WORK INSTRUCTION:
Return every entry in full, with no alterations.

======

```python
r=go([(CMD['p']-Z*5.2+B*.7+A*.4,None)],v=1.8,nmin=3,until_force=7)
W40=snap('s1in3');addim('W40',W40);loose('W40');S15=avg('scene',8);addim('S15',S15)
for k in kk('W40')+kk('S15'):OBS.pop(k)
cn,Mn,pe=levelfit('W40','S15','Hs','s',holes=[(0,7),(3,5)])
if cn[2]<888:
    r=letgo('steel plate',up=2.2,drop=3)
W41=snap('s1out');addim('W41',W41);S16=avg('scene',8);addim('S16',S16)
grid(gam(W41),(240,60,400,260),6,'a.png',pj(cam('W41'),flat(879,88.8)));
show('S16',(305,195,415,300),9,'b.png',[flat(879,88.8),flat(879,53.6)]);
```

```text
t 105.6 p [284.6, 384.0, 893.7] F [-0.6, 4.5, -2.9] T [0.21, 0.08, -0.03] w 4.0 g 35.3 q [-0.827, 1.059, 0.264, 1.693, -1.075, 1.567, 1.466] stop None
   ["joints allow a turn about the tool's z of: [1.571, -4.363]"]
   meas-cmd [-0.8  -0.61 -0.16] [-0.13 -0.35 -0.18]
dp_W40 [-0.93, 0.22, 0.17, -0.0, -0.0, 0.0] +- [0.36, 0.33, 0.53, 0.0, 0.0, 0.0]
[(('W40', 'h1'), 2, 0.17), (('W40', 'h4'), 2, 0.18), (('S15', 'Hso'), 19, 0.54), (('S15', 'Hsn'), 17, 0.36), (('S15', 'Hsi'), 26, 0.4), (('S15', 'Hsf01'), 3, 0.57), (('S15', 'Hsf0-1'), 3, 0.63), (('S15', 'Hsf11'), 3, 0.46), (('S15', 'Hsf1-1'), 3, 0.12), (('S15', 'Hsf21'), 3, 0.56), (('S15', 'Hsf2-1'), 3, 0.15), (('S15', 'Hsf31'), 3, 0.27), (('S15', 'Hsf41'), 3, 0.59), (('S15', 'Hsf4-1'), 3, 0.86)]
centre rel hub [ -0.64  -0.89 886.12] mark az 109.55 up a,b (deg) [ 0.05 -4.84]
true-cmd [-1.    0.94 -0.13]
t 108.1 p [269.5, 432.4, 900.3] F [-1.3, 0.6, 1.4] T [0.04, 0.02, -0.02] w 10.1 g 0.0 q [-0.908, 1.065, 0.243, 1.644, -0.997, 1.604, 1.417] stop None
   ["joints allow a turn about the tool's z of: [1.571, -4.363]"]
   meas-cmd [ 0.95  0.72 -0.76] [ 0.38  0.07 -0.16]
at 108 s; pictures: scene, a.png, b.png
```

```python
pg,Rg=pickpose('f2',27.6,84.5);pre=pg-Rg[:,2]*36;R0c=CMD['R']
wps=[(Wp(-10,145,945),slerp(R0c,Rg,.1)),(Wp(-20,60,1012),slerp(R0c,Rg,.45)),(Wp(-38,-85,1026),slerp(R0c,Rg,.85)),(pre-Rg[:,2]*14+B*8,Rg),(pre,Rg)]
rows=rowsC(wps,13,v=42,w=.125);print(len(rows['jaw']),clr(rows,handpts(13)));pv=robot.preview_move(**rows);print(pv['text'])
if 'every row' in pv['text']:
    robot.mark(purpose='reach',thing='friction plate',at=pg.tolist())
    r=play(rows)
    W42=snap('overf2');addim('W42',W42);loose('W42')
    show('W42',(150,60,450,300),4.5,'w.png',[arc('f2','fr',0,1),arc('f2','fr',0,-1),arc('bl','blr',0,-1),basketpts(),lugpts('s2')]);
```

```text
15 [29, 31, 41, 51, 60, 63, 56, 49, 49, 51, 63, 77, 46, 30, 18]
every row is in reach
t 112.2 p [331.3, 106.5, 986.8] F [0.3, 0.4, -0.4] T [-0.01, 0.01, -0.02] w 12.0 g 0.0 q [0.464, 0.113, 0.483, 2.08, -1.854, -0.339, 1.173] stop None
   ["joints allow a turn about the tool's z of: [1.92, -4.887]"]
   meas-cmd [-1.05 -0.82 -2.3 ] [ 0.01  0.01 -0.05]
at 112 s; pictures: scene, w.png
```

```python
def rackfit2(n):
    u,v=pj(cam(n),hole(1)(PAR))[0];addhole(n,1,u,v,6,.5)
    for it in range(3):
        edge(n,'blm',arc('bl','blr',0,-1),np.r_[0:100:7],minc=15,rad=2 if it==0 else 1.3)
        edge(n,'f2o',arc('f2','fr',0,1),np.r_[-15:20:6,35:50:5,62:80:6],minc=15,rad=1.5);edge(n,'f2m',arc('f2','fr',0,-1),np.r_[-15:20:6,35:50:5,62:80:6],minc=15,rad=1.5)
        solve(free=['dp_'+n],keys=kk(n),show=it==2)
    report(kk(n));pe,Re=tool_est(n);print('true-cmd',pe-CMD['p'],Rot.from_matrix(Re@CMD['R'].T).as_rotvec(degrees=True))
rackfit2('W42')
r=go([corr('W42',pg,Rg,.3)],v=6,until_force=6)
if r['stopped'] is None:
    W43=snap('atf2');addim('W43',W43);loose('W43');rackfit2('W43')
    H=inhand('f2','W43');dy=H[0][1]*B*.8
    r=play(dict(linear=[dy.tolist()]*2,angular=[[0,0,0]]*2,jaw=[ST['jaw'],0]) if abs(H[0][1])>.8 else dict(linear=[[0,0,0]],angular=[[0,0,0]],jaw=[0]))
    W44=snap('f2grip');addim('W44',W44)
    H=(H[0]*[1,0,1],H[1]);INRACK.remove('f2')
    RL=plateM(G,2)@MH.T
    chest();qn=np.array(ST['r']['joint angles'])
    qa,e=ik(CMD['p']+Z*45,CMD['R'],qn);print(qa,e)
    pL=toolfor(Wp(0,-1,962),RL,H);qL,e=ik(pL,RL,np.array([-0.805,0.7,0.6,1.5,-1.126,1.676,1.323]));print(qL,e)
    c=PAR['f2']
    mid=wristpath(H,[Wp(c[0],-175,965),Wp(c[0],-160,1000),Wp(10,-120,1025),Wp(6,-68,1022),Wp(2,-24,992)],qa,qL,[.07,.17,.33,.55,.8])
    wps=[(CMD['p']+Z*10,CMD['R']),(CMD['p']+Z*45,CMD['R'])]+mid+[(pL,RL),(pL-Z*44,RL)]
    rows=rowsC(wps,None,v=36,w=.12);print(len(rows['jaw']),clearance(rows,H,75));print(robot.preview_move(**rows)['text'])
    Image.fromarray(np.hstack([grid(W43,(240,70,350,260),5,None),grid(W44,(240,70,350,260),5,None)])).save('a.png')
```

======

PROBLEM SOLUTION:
```python
r=go([(CMD['p']-Z*5.2+B*.7+A*.4,None)],v=1.8,nmin=3,until_force=7)
W40=snap('s1in3');addim('W40',W40);loose('W40');S15=avg('scene',8);addim('S15',S15)
for k in kk('W40')+kk('S15'):OBS.pop(k)
cn,Mn,pe=levelfit('W40','S15','Hs','s',holes=[(0,7),(3,5)])
if cn[2]<888:
    r=letgo('steel plate',up=2.2,drop=3)
W41=snap('s1out');addim('W41',W41);S16=avg('scene',8);addim('S16',S16)
grid(gam(W41),(240,60,400,260),6,'a.png',pj(cam('W41'),flat(879,88.8)));
show('S16',(305,195,415,300),9,'b.png',[flat(879,88.8),flat(879,53.6)]);
```

```text
t 105.6 p [284.6, 384.0, 893.7] F [-0.6, 4.5, -2.9] T [0.21, 0.08, -0.03] w 4.0 g 35.3 q [-0.827, 1.059, 0.264, 1.693, -1.075, 1.567, 1.466] stop None
   ["joints allow a turn about the tool's z of: [1.571, -4.363]"]
   meas-cmd [-0.8  -0.61 -0.16] [-0.13 -0.35 -0.18]
dp_W40 [-0.93, 0.22, 0.17, -0.0, -0.0, 0.0] +- [0.36, 0.33, 0.53, 0.0, 0.0, 0.0]
[(('W40', 'h1'), 2, 0.17), (('W40', 'h4'), 2, 0.18), (('S15', 'Hso'), 19, 0.54), (('S15', 'Hsn'), 17, 0.36), (('S15', 'Hsi'), 26, 0.4), (('S15', 'Hsf01'), 3, 0.57), (('S15', 'Hsf0-1'), 3, 0.63), (('S15', 'Hsf11'), 3, 0.46), (('S15', 'Hsf1-1'), 3, 0.12), (('S15', 'Hsf21'), 3, 0.56), (('S15', 'Hsf2-1'), 3, 0.15), (('S15', 'Hsf31'), 3, 0.27), (('S15', 'Hsf41'), 3, 0.59), (('S15', 'Hsf4-1'), 3, 0.86)]
centre rel hub [ -0.64  -0.89 886.12] mark az 109.55 up a,b (deg) [ 0.05 -4.84]
true-cmd [-1.    0.94 -0.13]
t 108.1 p [269.5, 432.4, 900.3] F [-1.3, 0.6, 1.4] T [0.04, 0.02, -0.02] w 10.1 g 0.0 q [-0.908, 1.065, 0.243, 1.644, -0.997, 1.604, 1.417] stop None
   ["joints allow a turn about the tool's z of: [1.571, -4.363]"]
   meas-cmd [ 0.95  0.72 -0.76] [ 0.38  0.07 -0.16]
at 108 s; pictures: scene, a.png, b.png
```

```python
pg,Rg=pickpose('f2',27.6,84.5);pre=pg-Rg[:,2]*36;R0c=CMD['R']
wps=[(Wp(-10,145,945),slerp(R0c,Rg,.1)),(Wp(-20,60,1012),slerp(R0c,Rg,.45)),(Wp(-38,-85,1026),slerp(R0c,Rg,.85)),(pre-Rg[:,2]*14+B*8,Rg),(pre,Rg)]
rows=rowsC(wps,13,v=42,w=.125);print(len(rows['jaw']),clr(rows,handpts(13)));pv=robot.preview_move(**rows);print(pv['text'])
if 'every row' in pv['text']:
    robot.mark(purpose='reach',thing='friction plate',at=pg.tolist())
    r=play(rows)
    W42=snap('overf2');addim('W42',W42);loose('W42')
    show('W42',(150,60,450,300),4.5,'w.png',[arc('f2','fr',0,1),arc('f2','fr',0,-1),arc('bl','blr',0,-1),basketpts(),lugpts('s2')]);
```

```text
15 [29, 31, 41, 51, 60, 63, 56, 49, 49, 51, 63, 77, 46, 30, 18]
every row is in reach
t 112.2 p [331.3, 106.5, 986.8] F [0.3, 0.4, -0.4] T [-0.01, 0.01, -0.02] w 12.0 g 0.0 q [0.464, 0.113, 0.483, 2.08, -1.854, -0.339, 1.173] stop None
   ["joints allow a turn about the tool's z of: [1.92, -4.887]"]
   meas-cmd [-1.05 -0.82 -2.3 ] [ 0.01  0.01 -0.05]
at 112 s; pictures: scene, w.png
```

```python
def rackfit2(n):
    u,v=pj(cam(n),hole(1)(PAR))[0];addhole(n,1,u,v,6,.5)
    for it in range(3):
        edge(n,'blm',arc('bl','blr',0,-1),np.r_[0:100:7],minc=15,rad=2 if it==0 else 1.3)
        edge(n,'f2o',arc('f2','fr',0,1),np.r_[-15:20:6,35:50:5,62:80:6],minc=15,rad=1.5);edge(n,'f2m',arc('f2','fr',0,-1),np.r_[-15:20:6,35:50:5,62:80:6],minc=15,rad=1.5)
        solve(free=['dp_'+n],keys=kk(n),show=it==2)
    report(kk(n));pe,Re=tool_est(n);print('true-cmd',pe-CMD['p'],Rot.from_matrix(Re@CMD['R'].T).as_rotvec(degrees=True))
rackfit2('W42')
r=go([corr('W42',pg,Rg,.3)],v=6,until_force=6)
if r['stopped'] is None:
    W43=snap('atf2');addim('W43',W43);loose('W43');rackfit2('W43')
    H=inhand('f2','W43');dy=H[0][1]*B*.8
    r=play(dict(linear=[dy.tolist()]*2,angular=[[0,0,0]]*2,jaw=[ST['jaw'],0]) if abs(H[0][1])>.8 else dict(linear=[[0,0,0]],angular=[[0,0,0]],jaw=[0]))
    W44=snap('f2grip');addim('W44',W44)
    H=(H[0]*[1,0,1],H[1]);INRACK.remove('f2')
    RL=plateM(G,2)@MH.T
    chest();qn=np.array(ST['r']['joint angles'])
    qa,e=ik(CMD['p']+Z*45,CMD['R'],qn);print(qa,e)
    pL=toolfor(Wp(0,-1,962),RL,H);qL,e=ik(pL,RL,np.array([-0.805,0.7,0.6,1.5,-1.126,1.676,1.323]));print(qL,e)
    c=PAR['f2']
    mid=wristpath(H,[Wp(c[0],-175,965),Wp(c[0],-160,1000),Wp(10,-120,1025),Wp(6,-68,1022),Wp(2,-24,992)],qa,qL,[.07,.17,.33,.55,.8])
    wps=[(CMD['p']+Z*10,CMD['R']),(CMD['p']+Z*45,CMD['R'])]+mid+[(pL,RL),(pL-Z*44,RL)]
    rows=rowsC(wps,None,v=36,w=.12);print(len(rows['jaw']),clearance(rows,H,75));print(robot.preview_move(**rows)['text'])
    Image.fromarray(np.hstack([grid(W43,(240,70,350,260),5,None),grid(W44,(240,70,350,260),5,None)])).save('a.png')
```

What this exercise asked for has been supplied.